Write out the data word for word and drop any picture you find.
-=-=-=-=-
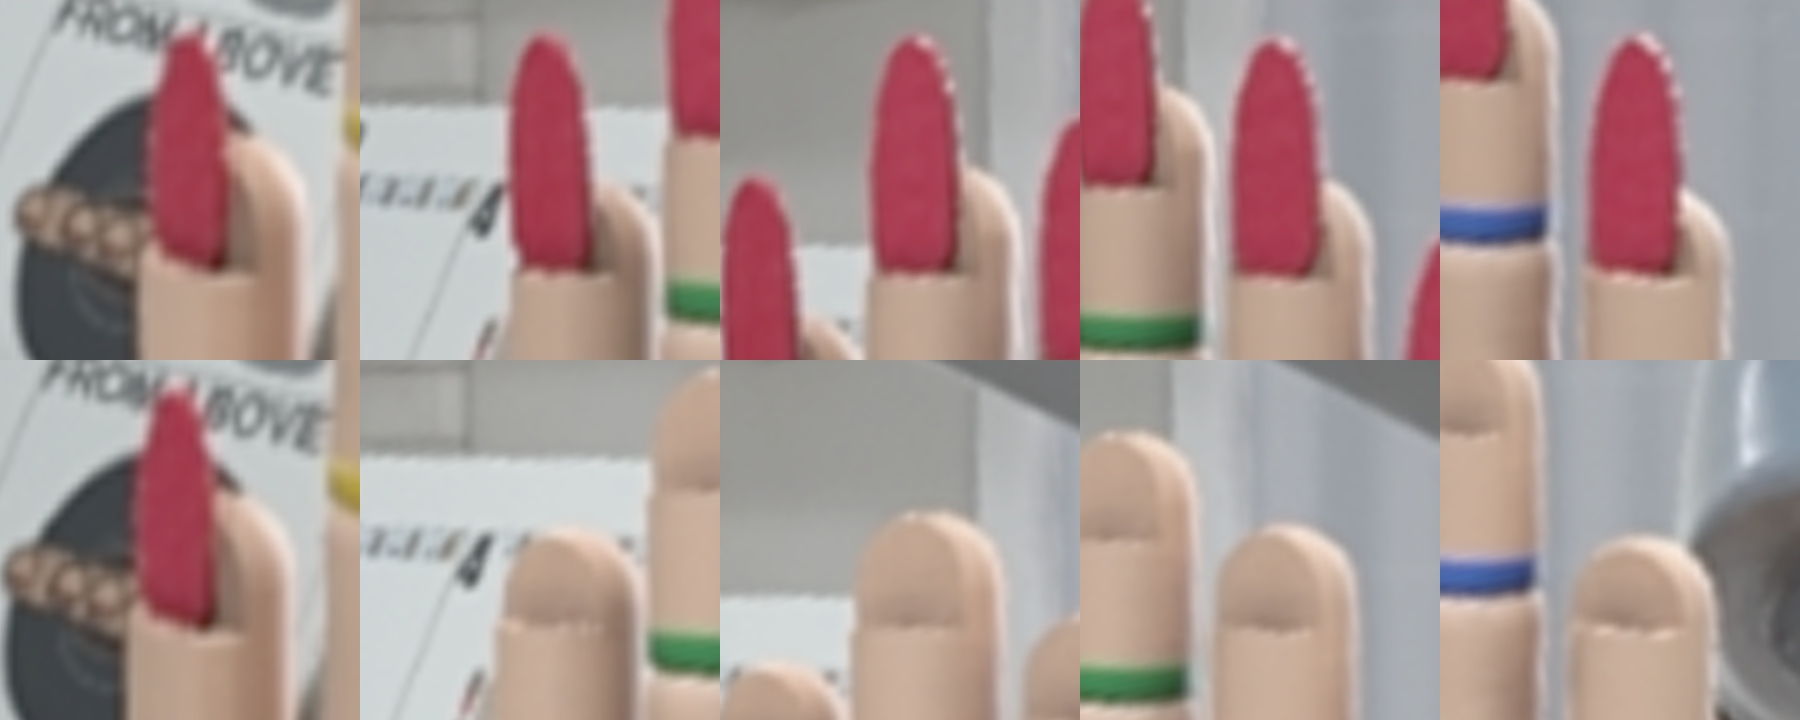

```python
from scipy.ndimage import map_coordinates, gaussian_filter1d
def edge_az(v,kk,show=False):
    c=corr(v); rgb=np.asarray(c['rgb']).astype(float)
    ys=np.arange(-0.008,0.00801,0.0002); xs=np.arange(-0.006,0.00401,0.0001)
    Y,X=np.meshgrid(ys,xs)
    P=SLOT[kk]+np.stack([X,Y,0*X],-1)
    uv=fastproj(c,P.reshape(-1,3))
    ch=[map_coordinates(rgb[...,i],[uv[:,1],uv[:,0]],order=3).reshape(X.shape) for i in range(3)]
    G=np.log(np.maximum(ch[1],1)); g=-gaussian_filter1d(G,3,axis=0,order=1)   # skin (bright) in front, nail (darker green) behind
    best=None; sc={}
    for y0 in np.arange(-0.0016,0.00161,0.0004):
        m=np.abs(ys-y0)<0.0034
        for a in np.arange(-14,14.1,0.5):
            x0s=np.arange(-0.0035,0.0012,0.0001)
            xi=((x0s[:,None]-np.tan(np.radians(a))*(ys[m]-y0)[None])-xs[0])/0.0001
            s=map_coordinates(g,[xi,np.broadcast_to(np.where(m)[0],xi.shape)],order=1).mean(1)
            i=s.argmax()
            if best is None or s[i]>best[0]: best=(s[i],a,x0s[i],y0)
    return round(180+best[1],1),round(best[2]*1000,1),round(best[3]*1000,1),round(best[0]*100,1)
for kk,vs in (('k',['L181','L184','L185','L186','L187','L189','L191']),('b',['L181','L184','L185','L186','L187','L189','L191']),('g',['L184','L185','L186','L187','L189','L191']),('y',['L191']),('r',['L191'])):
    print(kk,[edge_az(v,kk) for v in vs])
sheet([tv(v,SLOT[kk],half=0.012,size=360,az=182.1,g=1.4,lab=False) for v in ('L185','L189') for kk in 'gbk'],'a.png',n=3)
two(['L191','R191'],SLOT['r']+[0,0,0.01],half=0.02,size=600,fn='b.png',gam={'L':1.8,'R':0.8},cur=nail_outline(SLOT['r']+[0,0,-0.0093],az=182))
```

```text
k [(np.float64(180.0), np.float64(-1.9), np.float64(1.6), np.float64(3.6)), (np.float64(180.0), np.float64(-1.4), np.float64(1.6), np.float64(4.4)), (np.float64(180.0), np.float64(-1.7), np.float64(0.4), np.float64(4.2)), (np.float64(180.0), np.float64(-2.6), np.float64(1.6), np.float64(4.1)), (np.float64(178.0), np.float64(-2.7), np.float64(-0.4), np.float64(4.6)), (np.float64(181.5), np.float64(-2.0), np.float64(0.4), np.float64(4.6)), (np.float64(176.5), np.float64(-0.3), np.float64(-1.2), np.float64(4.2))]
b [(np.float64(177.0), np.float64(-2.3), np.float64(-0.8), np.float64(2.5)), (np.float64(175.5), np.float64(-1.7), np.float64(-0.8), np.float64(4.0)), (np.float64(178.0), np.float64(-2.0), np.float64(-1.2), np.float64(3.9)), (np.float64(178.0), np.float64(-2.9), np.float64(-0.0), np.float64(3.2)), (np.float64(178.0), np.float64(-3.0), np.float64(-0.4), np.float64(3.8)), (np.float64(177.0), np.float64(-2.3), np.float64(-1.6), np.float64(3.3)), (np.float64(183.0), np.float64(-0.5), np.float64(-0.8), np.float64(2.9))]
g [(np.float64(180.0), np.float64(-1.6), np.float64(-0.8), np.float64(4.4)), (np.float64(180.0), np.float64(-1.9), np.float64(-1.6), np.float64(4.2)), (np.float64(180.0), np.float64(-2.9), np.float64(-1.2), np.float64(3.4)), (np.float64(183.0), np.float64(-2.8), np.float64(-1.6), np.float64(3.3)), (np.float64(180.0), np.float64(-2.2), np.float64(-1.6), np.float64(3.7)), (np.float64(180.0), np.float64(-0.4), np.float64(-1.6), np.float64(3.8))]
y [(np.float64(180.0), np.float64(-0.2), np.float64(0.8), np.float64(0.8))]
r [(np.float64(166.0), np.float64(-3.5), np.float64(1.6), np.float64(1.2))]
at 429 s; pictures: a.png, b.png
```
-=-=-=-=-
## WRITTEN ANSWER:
```python
from scipy.ndimage import map_coordinates, gaussian_filter1d
def edge_az(v,kk,show=False):
    c=corr(v); rgb=np.asarray(c['rgb']).astype(float)
    ys=np.arange(-0.008,0.00801,0.0002); xs=np.arange(-0.006,0.00401,0.0001)
    Y,X=np.meshgrid(ys,xs)
    P=SLOT[kk]+np.stack([X,Y,0*X],-1)
    uv=fastproj(c,P.reshape(-1,3))
    ch=[map_coordinates(rgb[...,i],[uv[:,1],uv[:,0]],order=3).reshape(X.shape) for i in range(3)]
    G=np.log(np.maximum(ch[1],1)); g=-gaussian_filter1d(G,3,axis=0,order=1)   # skin (bright) in front, nail (darker green) behind
    best=None; sc={}
    for y0 in np.arange(-0.0016,0.00161,0.0004):
        m=np.abs(ys-y0)<0.0034
        for a in np.arange(-14,14.1,0.5):
            x0s=np.arange(-0.0035,0.0012,0.0001)
            xi=((x0s[:,None]-np.tan(np.radians(a))*(ys[m]-y0)[None])-xs[0])/0.0001
            s=map_coordinates(g,[xi,np.broadcast_to(np.where(m)[0],xi.shape)],order=1).mean(1)
            i=s.argmax()
            if best is None or s[i]>best[0]: best=(s[i],a,x0s[i],y0)
    return round(180+best[1],1),round(best[2]*1000,1),round(best[3]*1000,1),round(best[0]*100,1)
for kk,vs in (('k',['L181','L184','L185','L186','L187','L189','L191']),('b',['L181','L184','L185','L186','L187','L189','L191']),('g',['L184','L185','L186','L187','L189','L191']),('y',['L191']),('r',['L191'])):
    print(kk,[edge_az(v,kk) for v in vs])
sheet([tv(v,SLOT[kk],half=0.012,size=360,az=182.1,g=1.4,lab=False) for v in ('L185','L189') for kk in 'gbk'],'a.png',n=3)
two(['L191','R191'],SLOT['r']+[0,0,0.01],half=0.02,size=600,fn='b.png',gam={'L':1.8,'R':0.8},cur=nail_outline(SLOT['r']+[0,0,-0.0093],az=182))
```

```text
k [(np.float64(180.0), np.float64(-1.9), np.float64(1.6), np.float64(3.6)), (np.float64(180.0), np.float64(-1.4), np.float64(1.6), np.float64(4.4)), (np.float64(180.0), np.float64(-1.7), np.float64(0.4), np.float64(4.2)), (np.float64(180.0), np.float64(-2.6), np.float64(1.6), np.float64(4.1)), (np.float64(178.0), np.float64(-2.7), np.float64(-0.4), np.float64(4.6)), (np.float64(181.5), np.float64(-2.0), np.float64(0.4), np.float64(4.6)), (np.float64(176.5), np.float64(-0.3), np.float64(-1.2), np.float64(4.2))]
b [(np.float64(177.0), np.float64(-2.3), np.float64(-0.8), np.float64(2.5)), (np.float64(175.5), np.float64(-1.7), np.float64(-0.8), np.float64(4.0)), (np.float64(178.0), np.float64(-2.0), np.float64(-1.2), np.float64(3.9)), (np.float64(178.0), np.float64(-2.9), np.float64(-0.0), np.float64(3.2)), (np.float64(178.0), np.float64(-3.0), np.float64(-0.4), np.float64(3.8)), (np.float64(177.0), np.float64(-2.3), np.float64(-1.6), np.float64(3.3)), (np.float64(183.0), np.float64(-0.5), np.float64(-0.8), np.float64(2.9))]
g [(np.float64(180.0), np.float64(-1.6), np.float64(-0.8), np.float64(4.4)), (np.float64(180.0), np.float64(-1.9), np.float64(-1.6), np.float64(4.2)), (np.float64(180.0), np.float64(-2.9), np.float64(-1.2), np.float64(3.4)), (np.float64(183.0), np.float64(-2.8), np.float64(-1.6), np.float64(3.3)), (np.float64(180.0), np.float64(-2.2), np.float64(-1.6), np.float64(3.7)), (np.float64(180.0), np.float64(-0.4), np.float64(-1.6), np.float64(3.8))]
y [(np.float64(180.0), np.float64(-0.2), np.float64(0.8), np.float64(0.8))]
r [(np.float64(166.0), np.float64(-3.5), np.float64(1.6), np.float64(1.2))]
at 429 s; pictures: a.png, b.png
```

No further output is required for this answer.